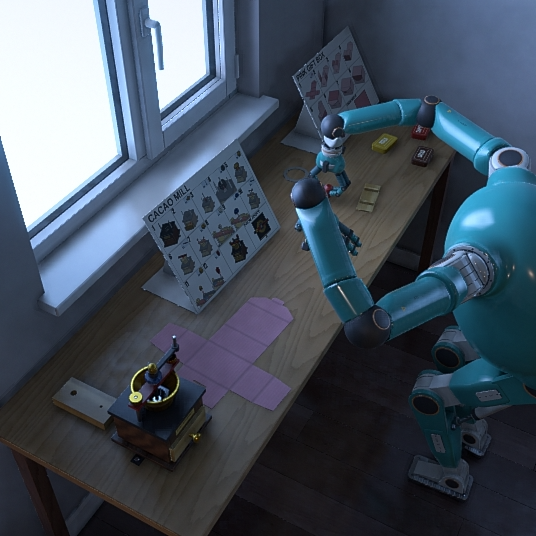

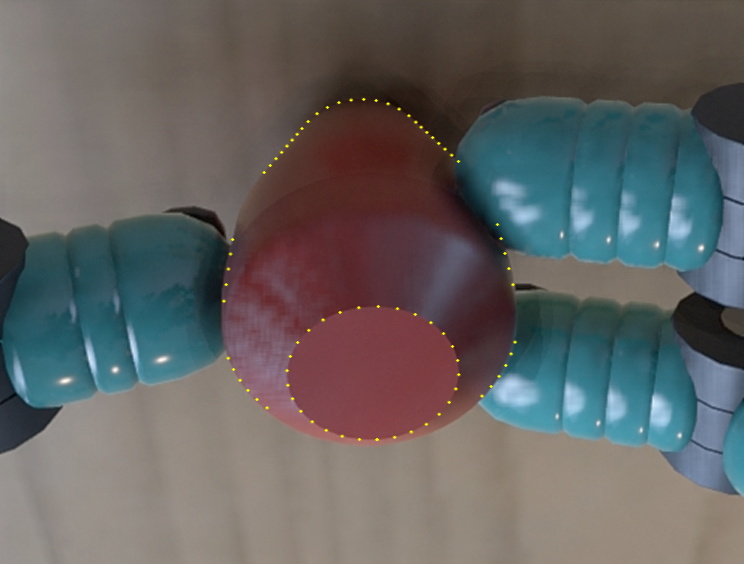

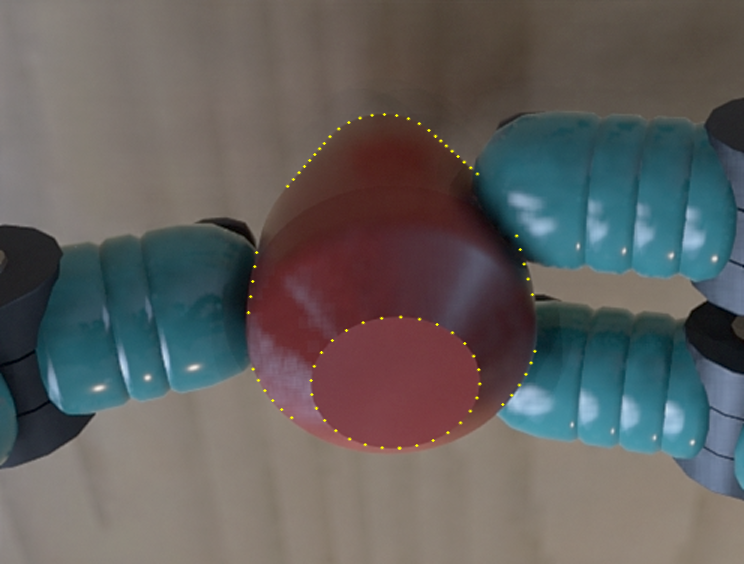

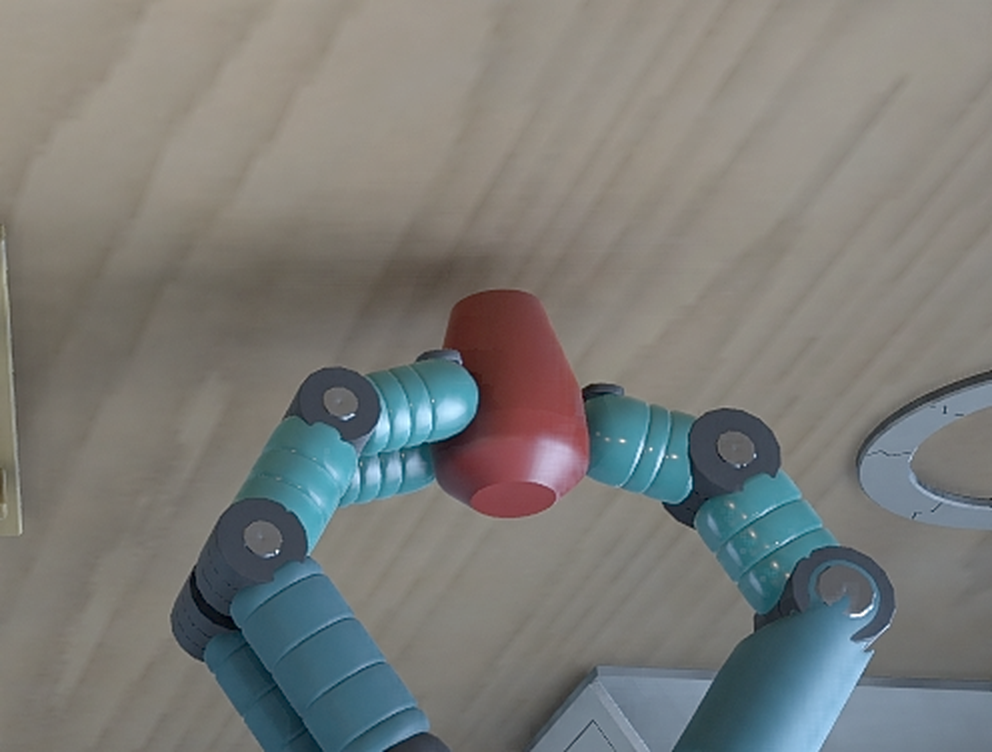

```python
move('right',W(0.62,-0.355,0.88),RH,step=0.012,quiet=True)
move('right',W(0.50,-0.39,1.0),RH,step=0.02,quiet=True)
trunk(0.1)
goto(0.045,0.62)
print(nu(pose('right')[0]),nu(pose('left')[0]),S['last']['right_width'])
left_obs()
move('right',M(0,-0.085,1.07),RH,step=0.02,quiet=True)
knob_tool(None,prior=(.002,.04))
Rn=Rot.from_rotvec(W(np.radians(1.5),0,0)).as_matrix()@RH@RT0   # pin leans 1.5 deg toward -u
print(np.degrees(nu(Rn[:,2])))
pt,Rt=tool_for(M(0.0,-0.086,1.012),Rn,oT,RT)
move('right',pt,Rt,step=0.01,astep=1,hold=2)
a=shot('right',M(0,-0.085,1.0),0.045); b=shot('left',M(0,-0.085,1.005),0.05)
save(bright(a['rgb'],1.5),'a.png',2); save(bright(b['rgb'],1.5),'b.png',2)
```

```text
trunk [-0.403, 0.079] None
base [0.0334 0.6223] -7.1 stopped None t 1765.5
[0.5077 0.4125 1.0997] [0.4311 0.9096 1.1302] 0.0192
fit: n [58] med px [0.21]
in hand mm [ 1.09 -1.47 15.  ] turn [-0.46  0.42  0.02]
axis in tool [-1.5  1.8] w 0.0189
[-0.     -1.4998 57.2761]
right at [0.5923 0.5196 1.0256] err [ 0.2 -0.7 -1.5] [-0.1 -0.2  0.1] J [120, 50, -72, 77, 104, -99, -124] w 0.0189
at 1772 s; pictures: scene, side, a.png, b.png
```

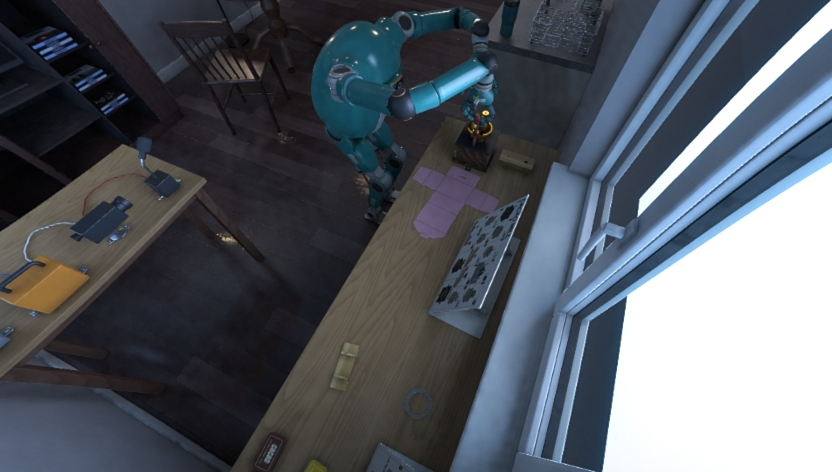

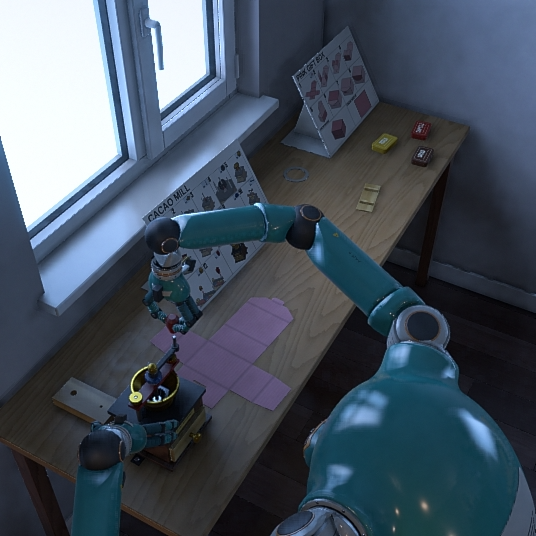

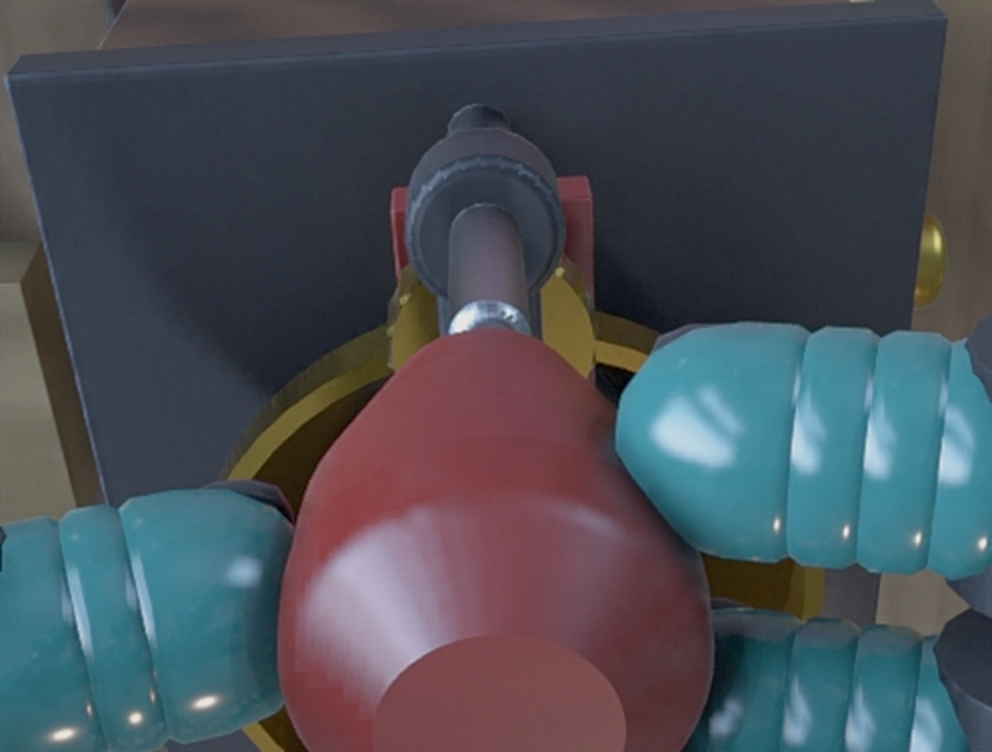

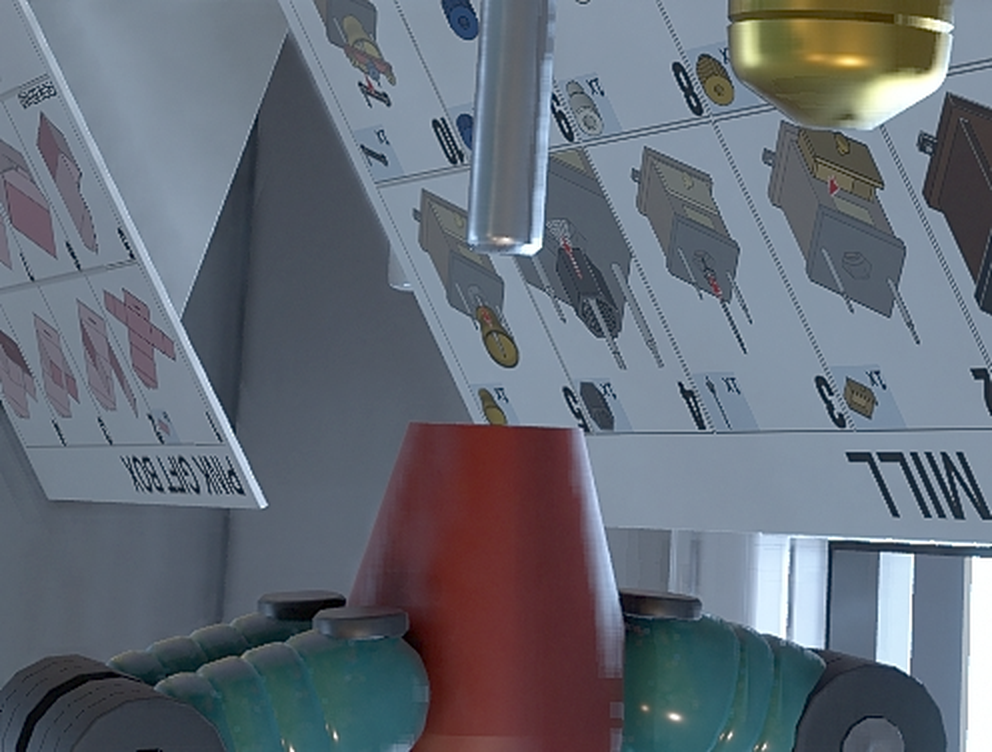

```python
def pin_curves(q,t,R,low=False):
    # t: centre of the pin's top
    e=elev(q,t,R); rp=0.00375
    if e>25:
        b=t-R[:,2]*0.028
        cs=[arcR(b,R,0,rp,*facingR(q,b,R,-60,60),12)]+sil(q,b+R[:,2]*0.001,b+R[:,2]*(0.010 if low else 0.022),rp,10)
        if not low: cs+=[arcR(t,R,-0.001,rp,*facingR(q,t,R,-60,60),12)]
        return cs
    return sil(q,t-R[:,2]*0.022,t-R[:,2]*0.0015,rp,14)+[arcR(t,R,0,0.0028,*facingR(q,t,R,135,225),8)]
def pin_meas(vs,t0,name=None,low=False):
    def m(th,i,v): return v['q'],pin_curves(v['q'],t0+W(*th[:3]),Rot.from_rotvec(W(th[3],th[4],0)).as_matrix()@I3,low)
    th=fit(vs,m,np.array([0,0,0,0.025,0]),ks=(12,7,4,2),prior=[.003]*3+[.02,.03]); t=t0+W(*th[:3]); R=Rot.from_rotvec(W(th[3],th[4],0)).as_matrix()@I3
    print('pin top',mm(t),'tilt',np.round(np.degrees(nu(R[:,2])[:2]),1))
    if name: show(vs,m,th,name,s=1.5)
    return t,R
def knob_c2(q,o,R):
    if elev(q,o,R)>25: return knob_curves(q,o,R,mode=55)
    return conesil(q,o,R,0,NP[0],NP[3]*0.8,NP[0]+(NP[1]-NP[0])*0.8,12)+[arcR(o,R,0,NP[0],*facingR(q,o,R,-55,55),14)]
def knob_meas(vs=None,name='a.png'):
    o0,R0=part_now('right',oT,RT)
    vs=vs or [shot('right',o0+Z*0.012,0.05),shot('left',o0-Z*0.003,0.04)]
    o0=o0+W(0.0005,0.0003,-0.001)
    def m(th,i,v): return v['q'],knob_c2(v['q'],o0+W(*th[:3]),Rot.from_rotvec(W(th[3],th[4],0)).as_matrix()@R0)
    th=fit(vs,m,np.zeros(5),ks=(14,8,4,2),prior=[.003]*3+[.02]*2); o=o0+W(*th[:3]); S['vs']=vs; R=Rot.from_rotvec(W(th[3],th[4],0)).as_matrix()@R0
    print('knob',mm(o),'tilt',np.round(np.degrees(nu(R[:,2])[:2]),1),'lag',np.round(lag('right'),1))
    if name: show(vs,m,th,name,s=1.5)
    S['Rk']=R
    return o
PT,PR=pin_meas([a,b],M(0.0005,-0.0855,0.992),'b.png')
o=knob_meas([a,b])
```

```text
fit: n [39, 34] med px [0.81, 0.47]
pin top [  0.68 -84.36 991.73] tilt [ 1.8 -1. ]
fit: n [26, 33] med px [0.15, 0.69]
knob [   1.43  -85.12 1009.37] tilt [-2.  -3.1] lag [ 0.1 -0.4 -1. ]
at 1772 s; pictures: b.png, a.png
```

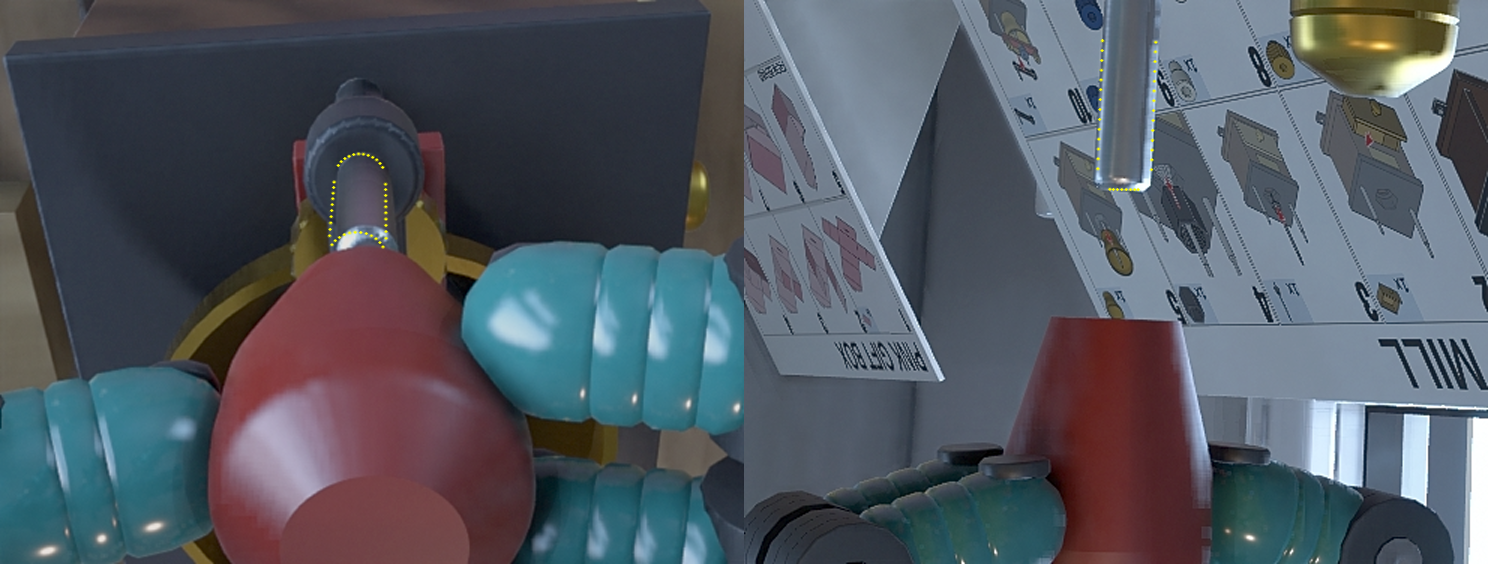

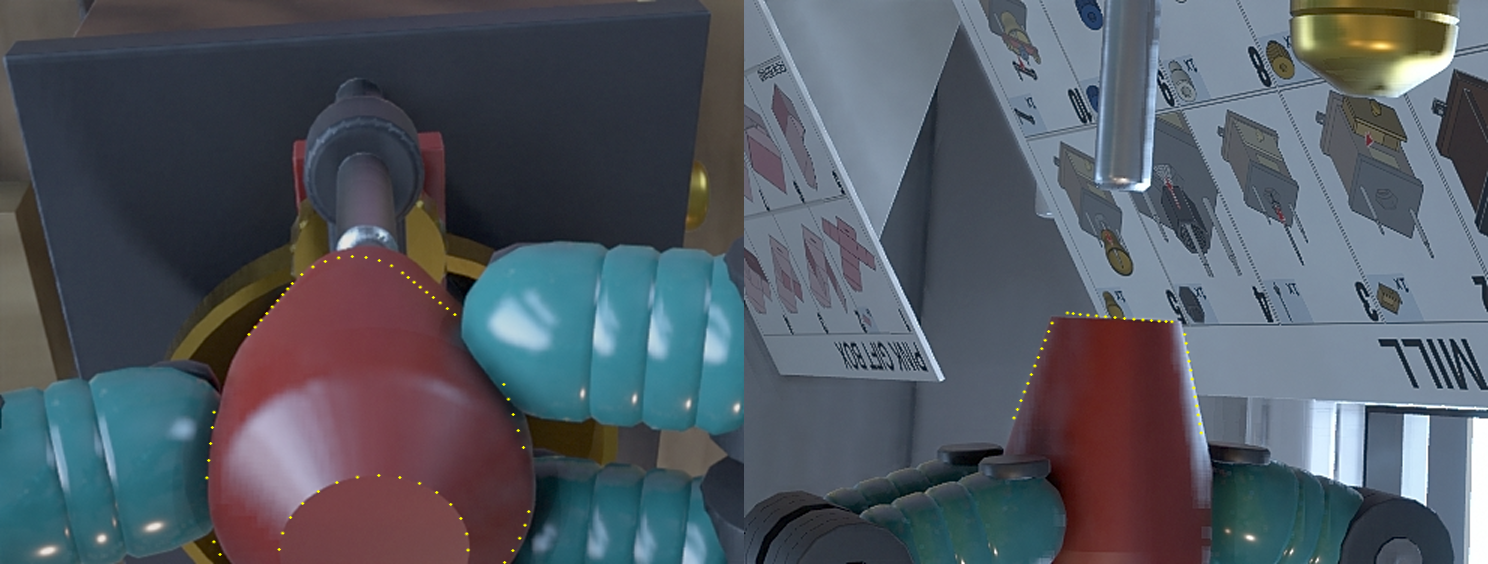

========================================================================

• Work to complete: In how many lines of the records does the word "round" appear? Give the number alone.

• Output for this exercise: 2